Zequinha, “Uma Cachaça Louca”

Nem preferido da mãe, nem preferido do pai, José Sarney Filho, o Zequinha, filho do meio, é pesado de carregar. Foi Ministro do Meio Ambiente de Fernando Henrique Cardoso, e mais nada. Seu grande feito foi transferir para o seu Maranhão, governado pela irmã, nada menos de 80 por cento das verbas de sua pasta – e Roseana achou pouco. Quando viu que não vinha mais nada, e que o irmão três anos mais moço estava fugindo dela, foi até a casa dele, pegou do jardim uma pedra e atirou-a contra a porta de vidro blindex da entrada, que se espatifou. Raivosa mesmo.

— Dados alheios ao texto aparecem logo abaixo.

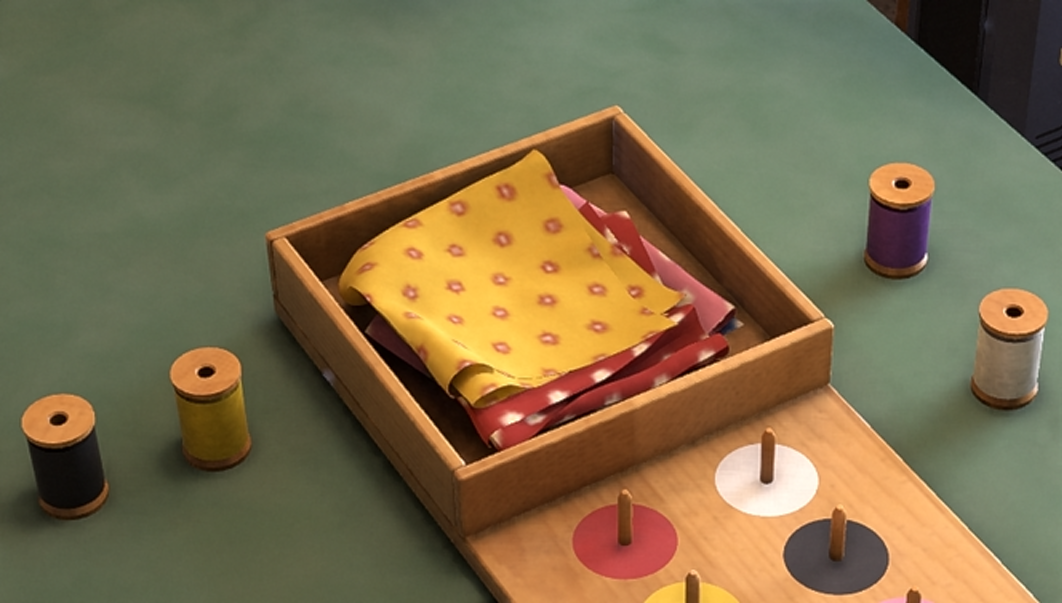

Na família, não faltaram esforços para fazer o Zequinha subir na vida. Todos conhecem a história que Aderson conta e que aconteceu no ano eleitoral de l989, famoso por eleger pelo voto direto o primeiro presidente depois da ditadura militar:

“O Zequinha deveria ser o candidato a governador na sucessão do Cafeteira em 1990. Eu era presidente da Companhia de Águas e Esgotos e o Cafeteira criou o governo itinerante. A gente saía pelo interior, vários município, praças, fazia isso e aquilo. O Cafeteira praticamente obrigava o Sarney Filho a acompanhar, mas ele, irresponsável de tudo, uma cachaça louca, tinha rejeição muito grande. Não conseguia emplacar. O pai era presidente da República, o Cafeteira governador com ele debaixo do braço, o governo todo trabalhando a favor, e a rejeição dele era de 85 por cento.”